Japan is planning to open a nuclear reprocessing plant this year in the north of the country, which could turn out large quantities of additional plutonium.

The plutonium was intended to be reused as fuel in Japan's nuclear power stations, but they have been standing idle for three years in the aftermath of the disaster and meltdown at the Fukushima nuclear plant in 2011.

In February, China expressed grave concern at what it called Japan's possession of weapons-grade nuclear materials.

State media in China said that Japan needed to explain why it was stockpiling so much plutonium.

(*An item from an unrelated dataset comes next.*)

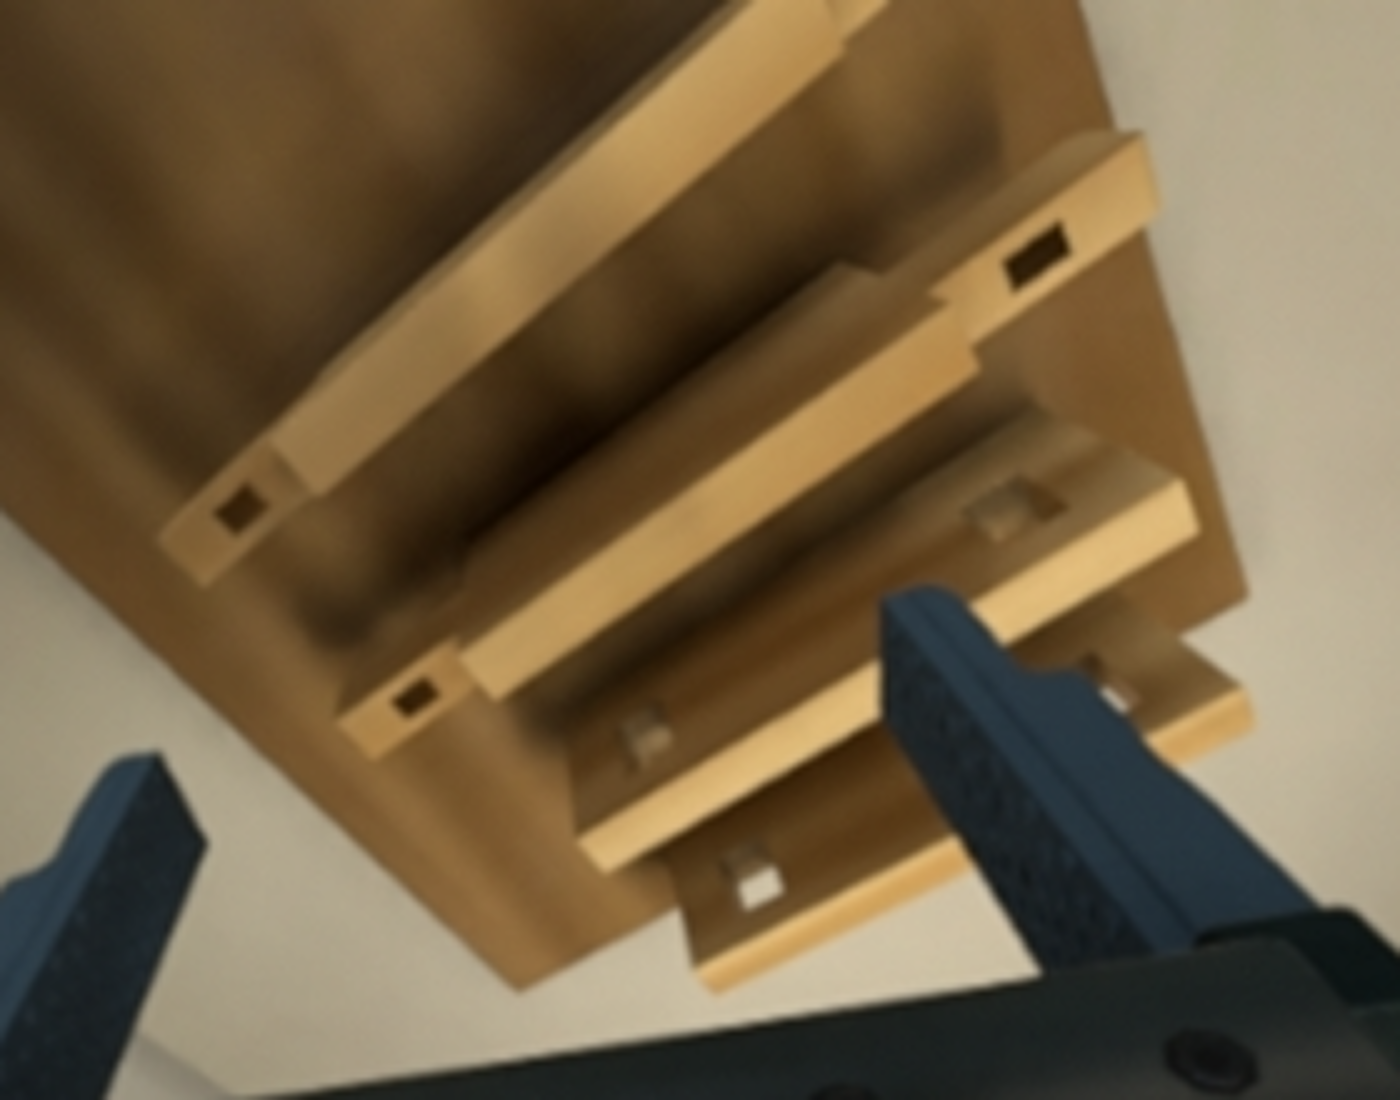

Some experts believe that Japan has the technology to build a nuclear weapon within a year should the government abandon its longstanding opposition to nuclear weapons.

Japanese public opinion, conditioned by the atomic attacks on Hiroshima and Nagasaki, remains hostile to such a move.

China has accused Mr Abe of taking Japan down a more nationalistic path as he resists Chinese pressure over disputed islands administered by Japan in the East China Sea.